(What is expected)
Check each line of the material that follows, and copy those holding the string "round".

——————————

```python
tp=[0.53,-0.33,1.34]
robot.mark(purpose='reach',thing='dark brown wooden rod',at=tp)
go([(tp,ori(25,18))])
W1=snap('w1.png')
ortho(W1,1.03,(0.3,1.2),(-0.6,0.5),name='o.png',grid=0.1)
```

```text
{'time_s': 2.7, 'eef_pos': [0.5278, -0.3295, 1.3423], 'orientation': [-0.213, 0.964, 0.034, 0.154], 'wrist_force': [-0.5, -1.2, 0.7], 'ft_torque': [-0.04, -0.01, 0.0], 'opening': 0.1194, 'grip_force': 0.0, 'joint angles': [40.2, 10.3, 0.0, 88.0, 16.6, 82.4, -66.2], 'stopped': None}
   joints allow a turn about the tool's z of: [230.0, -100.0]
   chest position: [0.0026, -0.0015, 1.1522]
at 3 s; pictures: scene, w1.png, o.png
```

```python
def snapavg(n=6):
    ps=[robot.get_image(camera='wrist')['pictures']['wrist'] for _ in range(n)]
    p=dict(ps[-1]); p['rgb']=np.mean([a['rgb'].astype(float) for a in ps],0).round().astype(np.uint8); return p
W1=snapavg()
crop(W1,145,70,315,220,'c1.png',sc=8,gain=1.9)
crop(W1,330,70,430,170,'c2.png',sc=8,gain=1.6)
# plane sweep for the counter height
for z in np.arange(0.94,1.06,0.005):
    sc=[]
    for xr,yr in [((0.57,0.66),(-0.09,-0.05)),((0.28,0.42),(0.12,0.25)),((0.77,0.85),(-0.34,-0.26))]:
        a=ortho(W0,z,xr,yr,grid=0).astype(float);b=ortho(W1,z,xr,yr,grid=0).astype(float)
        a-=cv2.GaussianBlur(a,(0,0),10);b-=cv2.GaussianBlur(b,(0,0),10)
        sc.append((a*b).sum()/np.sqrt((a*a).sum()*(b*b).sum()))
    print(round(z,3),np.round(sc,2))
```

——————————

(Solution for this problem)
    p=dict(ps[-1]); p['rgb']=np.mean([a['rgb'].astype(float) for a in ps],0).round().astype(np.uint8); return p
    print(round(z,3),np.round(sc,2))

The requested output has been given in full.